We have ignored the issue of gun violence in other parts of the country for far too long. As a result, it is only when bodies start falling in Gauteng that suddenly we all cry about a national catastrophe.

There has been a massive outcry, accompanied by lots of speculation, regarding the recent mass shootings in Gauteng. Bheki Cele has experienced one of his busiest schedules since assuming the role of police minister.

In a very short time over the past couple of weeks, Cele has criss-crossed Gauteng and addressed communities – and typical of politicians, we have seen him extending largesse in the form of police resources to affected communities.

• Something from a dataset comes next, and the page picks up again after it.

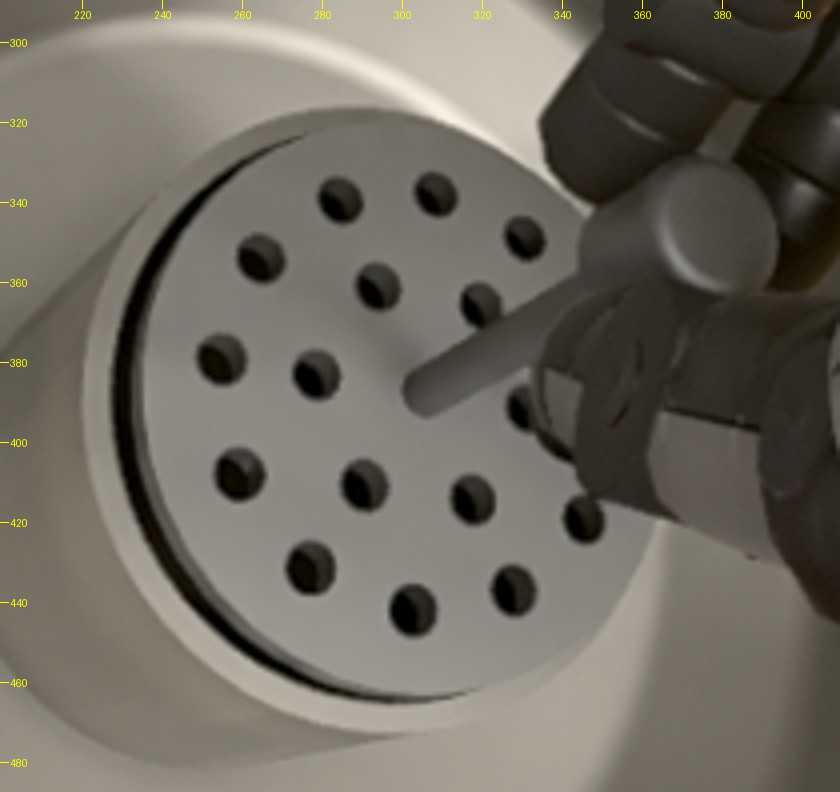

Guns literally blaze every other night and bodies fall into the swelling river of blood reminiscent of the apartheid state-sponsored township violence leading up to our first democratic elections. The media, on the one hand, seem to be thrilled at the opportunity to garner an audience – don’t waste a good crisis, it is said. On the other hand, you have the majority of South Africans bemoaning a scourge that appears unprecedented in the post-apartheid era.

But is it? Oh, we of easily swayed and fickle minds!

Read in Daily Maverick: “Alex FM music manager among at least 5 people killed overnight in Alexandra

Gauteng is not alone with bodies falling at the sound of guns rattling in the stillness of the night. We have ignored the issue of gun violence in other parts of the country for far too long. As a result, when bodies start falling in Gauteng, suddenly we all cry about a national catastrophe.  

Have we forgotten?

Children born on the Cape Flats after democracy have never experienced the stillness of the night. The same for those in Durban, in Umlazi at the Glebelands Hostel. We can say much about marauding gangs of Basotho nationals or township hoodlums being a law unto themselves in Gauteng. We can spread as many unverified voice notes as we want about foreigners arming themselves and planning to shoot South Africans on sight. The reality is that we have ignored the issue of guns in the wrong hands on the Cape Flats and KwaZulu-Natal for far too long. We are now making this out to be an unheard-of phenomenon.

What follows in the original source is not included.